When we got back into reading the interview, we read the parts on "Constructing a Socialist Economy," "Struggle in the Countryside," and "Changing Circumstances and Changing Thinking," to address the question raised about people starving.

When we read the part about collectivization of agriculture, people wanted to talk more about what was the struggle over this: who were the kulaks and where did the opposition to collectivization come from. I explained, drawing from the article, that the kulaks were the rich peasants, who owned land and were more privileged. Collectivization meant taking away some of that land and privilege so that more land was in the hands of the people collectively to be worked on to meet the needs of the society collectively (so that there would NOT be people starving!). The kulaks didn't want their land taken away and thus opposed and resisted collectivization. The woman who had traveled to Germany said, "I could see why they would feel that way," even though she didn't think it was good they were opposing collectivization. She went on to say that she thinks it might be a characteristic of human nature to feel that way. I said it's not true that it's part of human nature for people to want more than others around them. She said she didn't think it was "wanting more than others," but resenting other people getting something they didn't work for, when you did work for it, that is human nature. And she was raising all this from the standpoint of trying to imagine a future world where these kinds of relations are no longer in place, and having a hard time doing so.

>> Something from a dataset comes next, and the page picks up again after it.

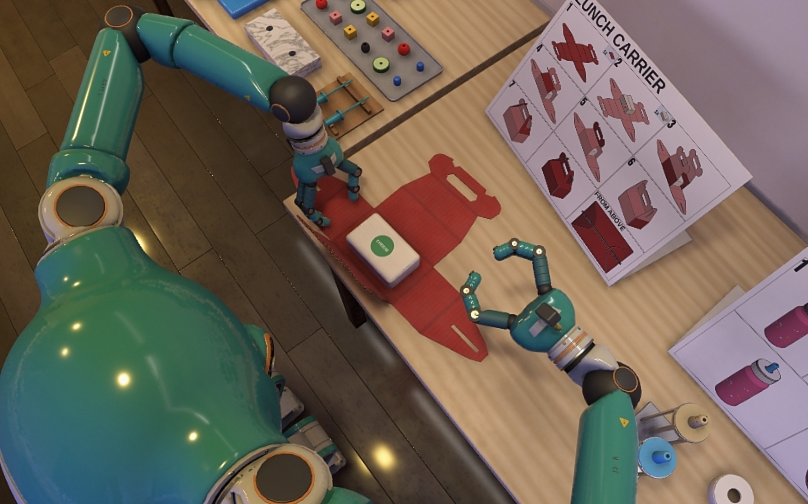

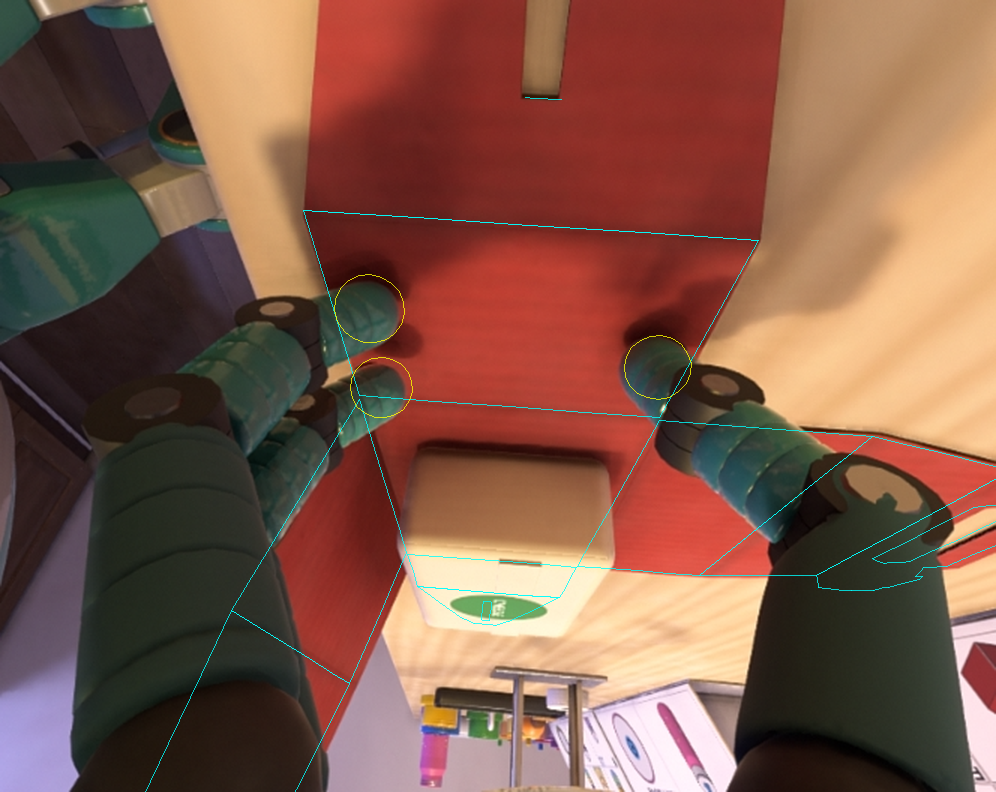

The young woman who had asked about people starving said that these ideas come from how we have been trained in this society, how we are taught to think about things. I agreed and went on to talk about how this kind of thinking is also generated from the way capitalist society works. I gave a hypothetical example of two business owners who want to fairly treat their workers and agree with each other to do that, not to try to get extra profit for themselves. But then, there's somebody else somewhere else in the world, (because it is a global system of capitalism) or even some other part of the country, that starts producing the same thing and paying the workers less so they can make the product cheaper. When that product starts taking over the market, the two business owners then are forced to cheapen their product or else they will eventually go out of business. This drive to compete comes out of how capitalism works, and colors everything in this society, is promoted in the culture and in society in general, and becomes the way people interact in all relations, even the most intimate, for example looking at other people for what you can get out of using them, or women competing and fighting each other over a man.

The woman who said she thought it might be human nature said she could see this about capitalism, but has such a hard time envisioning anything else because she's lived in this capitalist system so long. This brought us back to the interview, about the way people's thinking needs to change to build a new society. We looked at how the other problem with collectivization in the Soviet Union was that the work hadn't been done ideologically, to transform people's thinking, and this was brought home by the quote from Mao: "What good is state ownership of factories, warehouses, if cooperative values are not being forged?" When the woman who had been asking about all this brought up how people don't think this way, a young guy in the discussion answered that we have to struggle with them, to transform their thinking.

The discussion of the special issue wrapped up on that point, with people being appreciative of talking about this together and being able to learn from each other, and then had some discussion about the BA Everywhere campaign, planning fundraising activities and future discussions.